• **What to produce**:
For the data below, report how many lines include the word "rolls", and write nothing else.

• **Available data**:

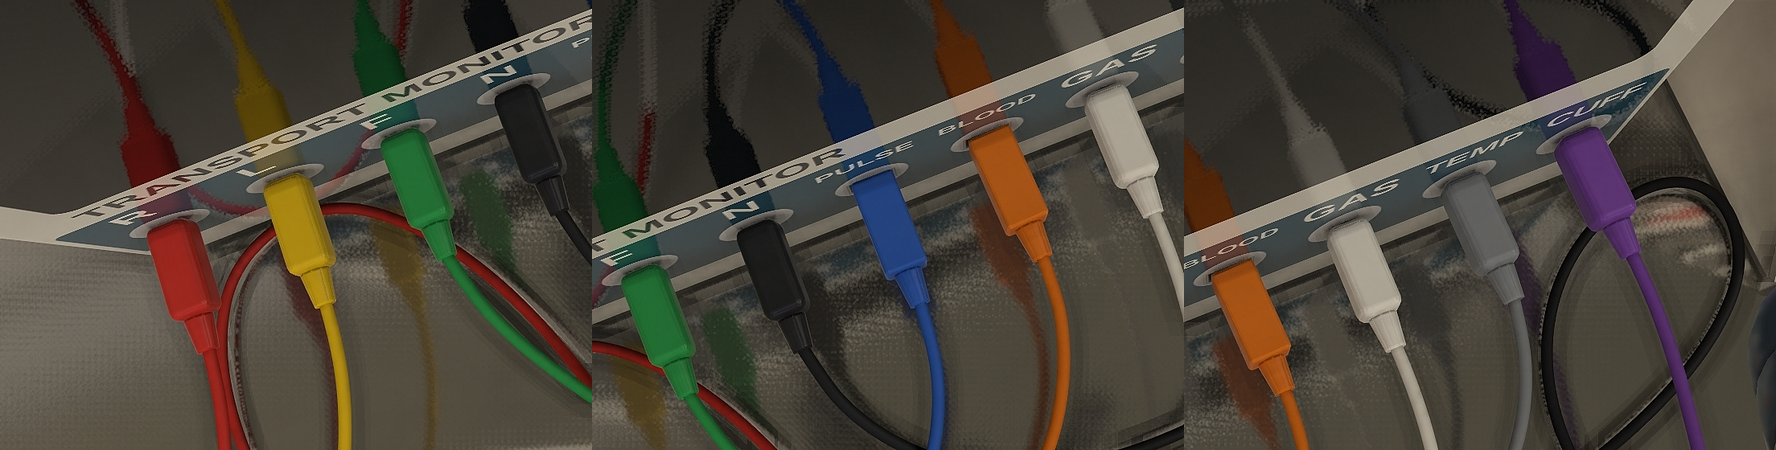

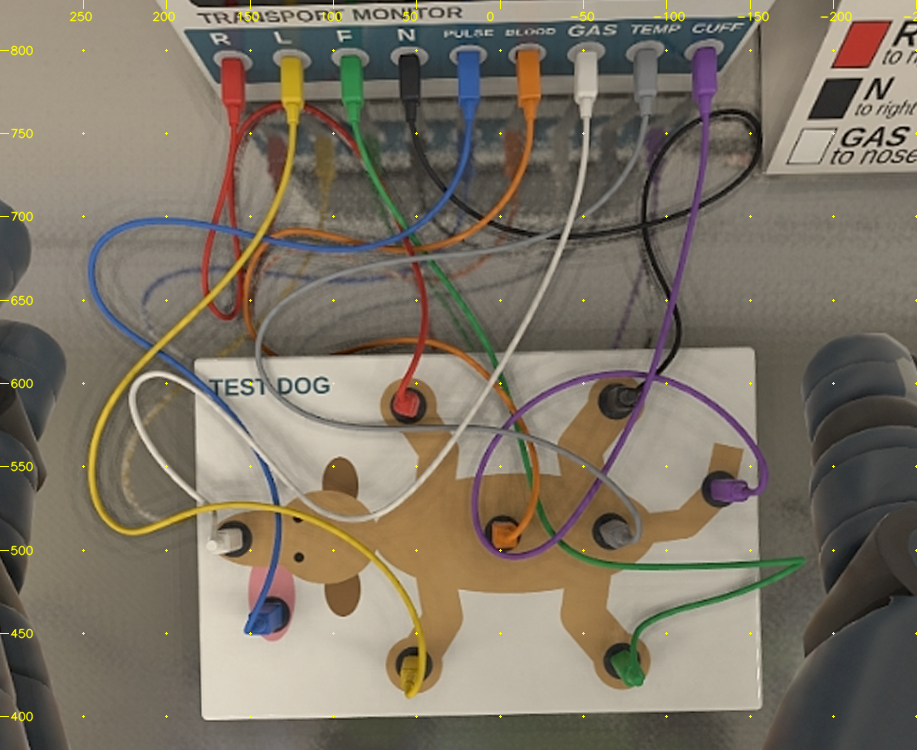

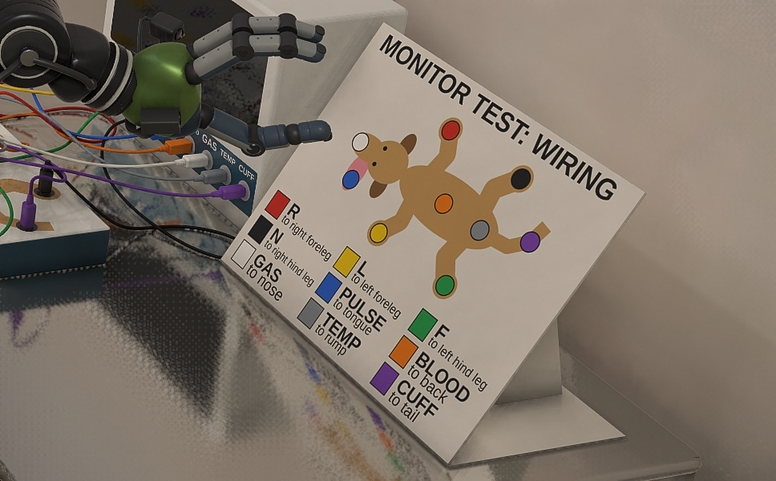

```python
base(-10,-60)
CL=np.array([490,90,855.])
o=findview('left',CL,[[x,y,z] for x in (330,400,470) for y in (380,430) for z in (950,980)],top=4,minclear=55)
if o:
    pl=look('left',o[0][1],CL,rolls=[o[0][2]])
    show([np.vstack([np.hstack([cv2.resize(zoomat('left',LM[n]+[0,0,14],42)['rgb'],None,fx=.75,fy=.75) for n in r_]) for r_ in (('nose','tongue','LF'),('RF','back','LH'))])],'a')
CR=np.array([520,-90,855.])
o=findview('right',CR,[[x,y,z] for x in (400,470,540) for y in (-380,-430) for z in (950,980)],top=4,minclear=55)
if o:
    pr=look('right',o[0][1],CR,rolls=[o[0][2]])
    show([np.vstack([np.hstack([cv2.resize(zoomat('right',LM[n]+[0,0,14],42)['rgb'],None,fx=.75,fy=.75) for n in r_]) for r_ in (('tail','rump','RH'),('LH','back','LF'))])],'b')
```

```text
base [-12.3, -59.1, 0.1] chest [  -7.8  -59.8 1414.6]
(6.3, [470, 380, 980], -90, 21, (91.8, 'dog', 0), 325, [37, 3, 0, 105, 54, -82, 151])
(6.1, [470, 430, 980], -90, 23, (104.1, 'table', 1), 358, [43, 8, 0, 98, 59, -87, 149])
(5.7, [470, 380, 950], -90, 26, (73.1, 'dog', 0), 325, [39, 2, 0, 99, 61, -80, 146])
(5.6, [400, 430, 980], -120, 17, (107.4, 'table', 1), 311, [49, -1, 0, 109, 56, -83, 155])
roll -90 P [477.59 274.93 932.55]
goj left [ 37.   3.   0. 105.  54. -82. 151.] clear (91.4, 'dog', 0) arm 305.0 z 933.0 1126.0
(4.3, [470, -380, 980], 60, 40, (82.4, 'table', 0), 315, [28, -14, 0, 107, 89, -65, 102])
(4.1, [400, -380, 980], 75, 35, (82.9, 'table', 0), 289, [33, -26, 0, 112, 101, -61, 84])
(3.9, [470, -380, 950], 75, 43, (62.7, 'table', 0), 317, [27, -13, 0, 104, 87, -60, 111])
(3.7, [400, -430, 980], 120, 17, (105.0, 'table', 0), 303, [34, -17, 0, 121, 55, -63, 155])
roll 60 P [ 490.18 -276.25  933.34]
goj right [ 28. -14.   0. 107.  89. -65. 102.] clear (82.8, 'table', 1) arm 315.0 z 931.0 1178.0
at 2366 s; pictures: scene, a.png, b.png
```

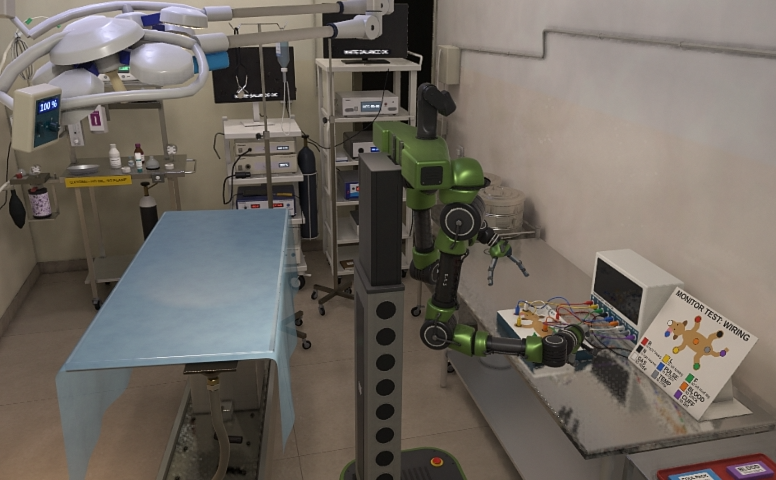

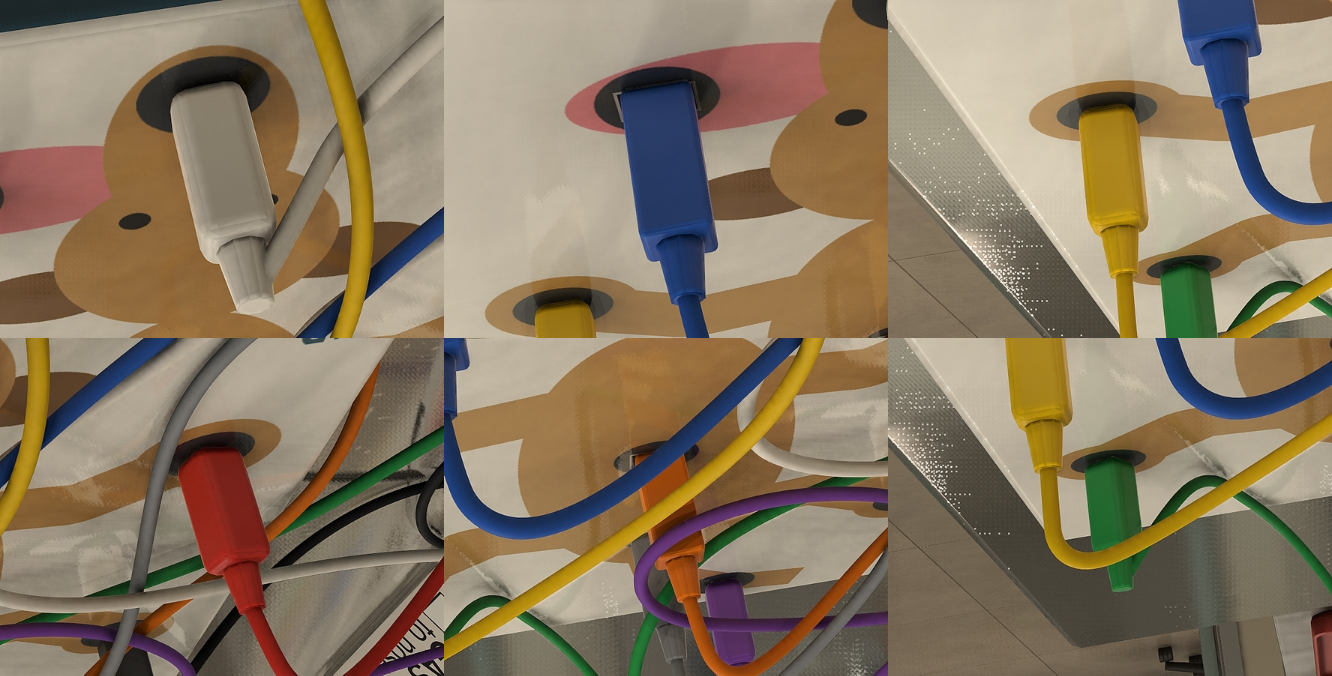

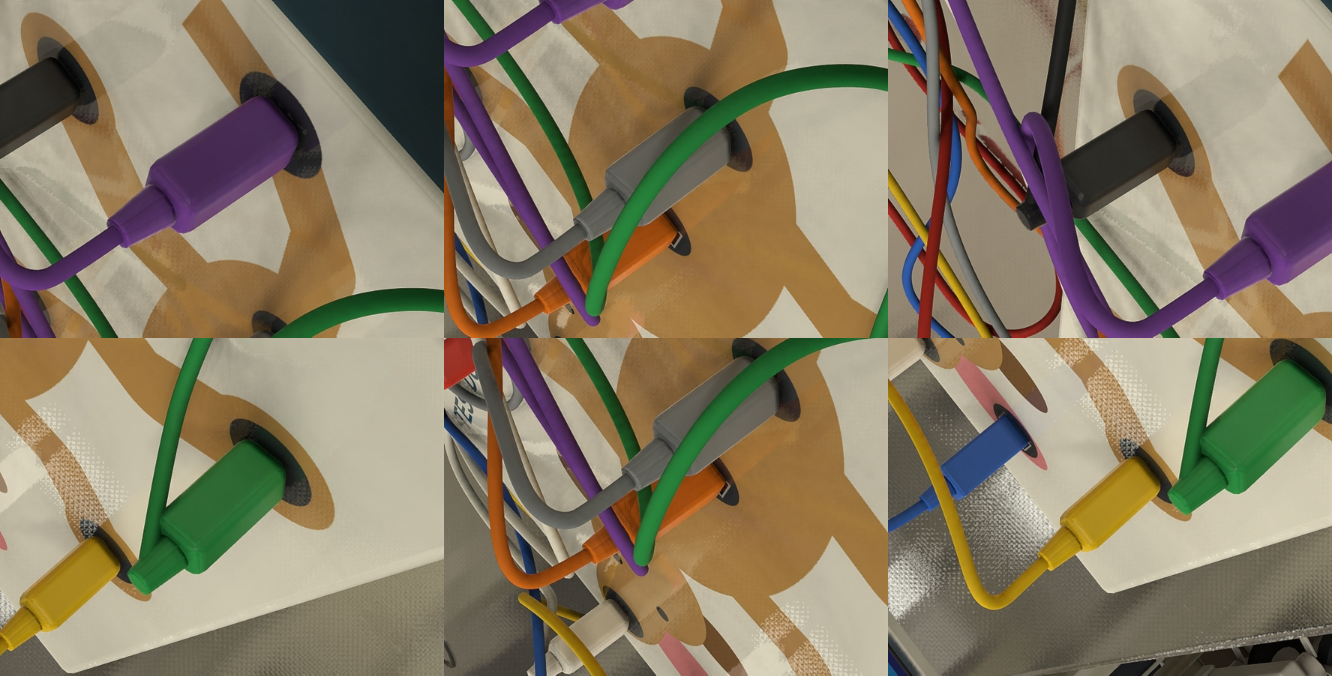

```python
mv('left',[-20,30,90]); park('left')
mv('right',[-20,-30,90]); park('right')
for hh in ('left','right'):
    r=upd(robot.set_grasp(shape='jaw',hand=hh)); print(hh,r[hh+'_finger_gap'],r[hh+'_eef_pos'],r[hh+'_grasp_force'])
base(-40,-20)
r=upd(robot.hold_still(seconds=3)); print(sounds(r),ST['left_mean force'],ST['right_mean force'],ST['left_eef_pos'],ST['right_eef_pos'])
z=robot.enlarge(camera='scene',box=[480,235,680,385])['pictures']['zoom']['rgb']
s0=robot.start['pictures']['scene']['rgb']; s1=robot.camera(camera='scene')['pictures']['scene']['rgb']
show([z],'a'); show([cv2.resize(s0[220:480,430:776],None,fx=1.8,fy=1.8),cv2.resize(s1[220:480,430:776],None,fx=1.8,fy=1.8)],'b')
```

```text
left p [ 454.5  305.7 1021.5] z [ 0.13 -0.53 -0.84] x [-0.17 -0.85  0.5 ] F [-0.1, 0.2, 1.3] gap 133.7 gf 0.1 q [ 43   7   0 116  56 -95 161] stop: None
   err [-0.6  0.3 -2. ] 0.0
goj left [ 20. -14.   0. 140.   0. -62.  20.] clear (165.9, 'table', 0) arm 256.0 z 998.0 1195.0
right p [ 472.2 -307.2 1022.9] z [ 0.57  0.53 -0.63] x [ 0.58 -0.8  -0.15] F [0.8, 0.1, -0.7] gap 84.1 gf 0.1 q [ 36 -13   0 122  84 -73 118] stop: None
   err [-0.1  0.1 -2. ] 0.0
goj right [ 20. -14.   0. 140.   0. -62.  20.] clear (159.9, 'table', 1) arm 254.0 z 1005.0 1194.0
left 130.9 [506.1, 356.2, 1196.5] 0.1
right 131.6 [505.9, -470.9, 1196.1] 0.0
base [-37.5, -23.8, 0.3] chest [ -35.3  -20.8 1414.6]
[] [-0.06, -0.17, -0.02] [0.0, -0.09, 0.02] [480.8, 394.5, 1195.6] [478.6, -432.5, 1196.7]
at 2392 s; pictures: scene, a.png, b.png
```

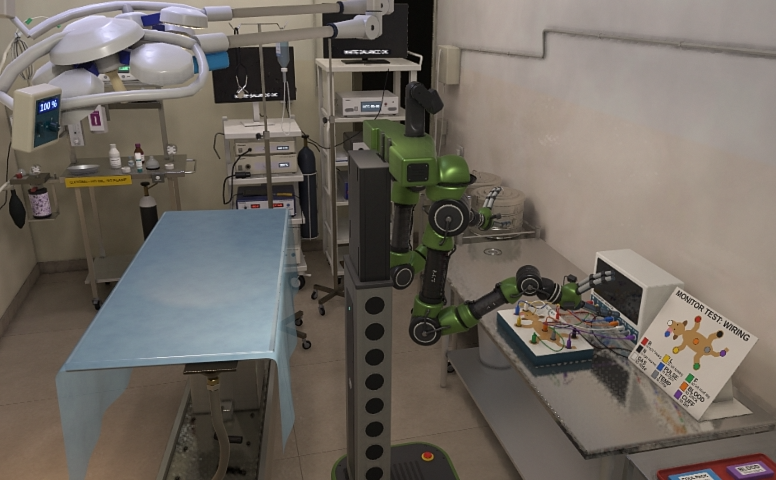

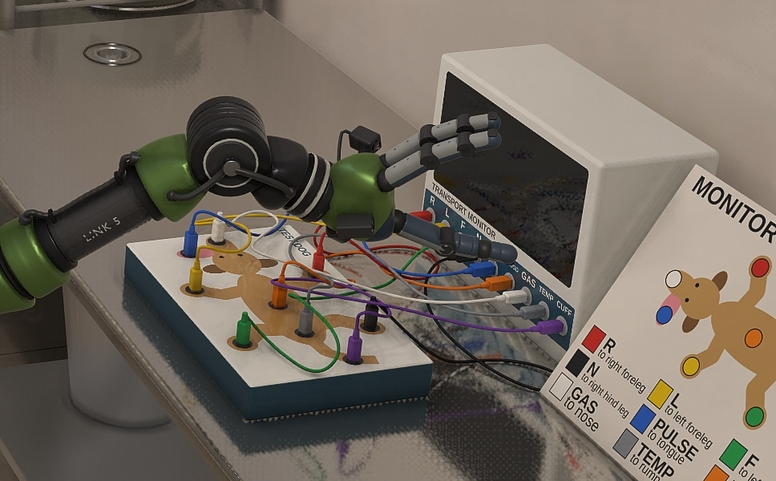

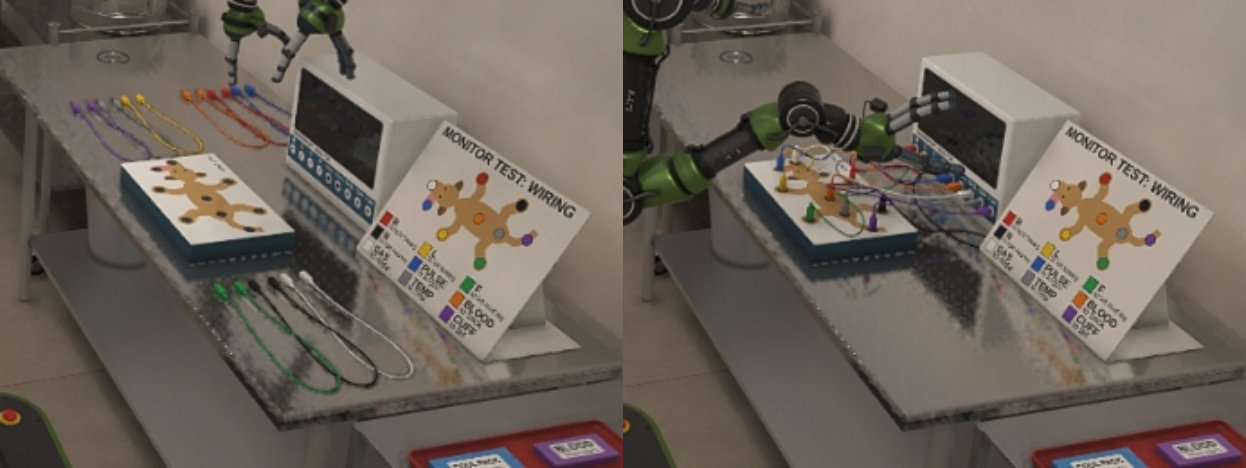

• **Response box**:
2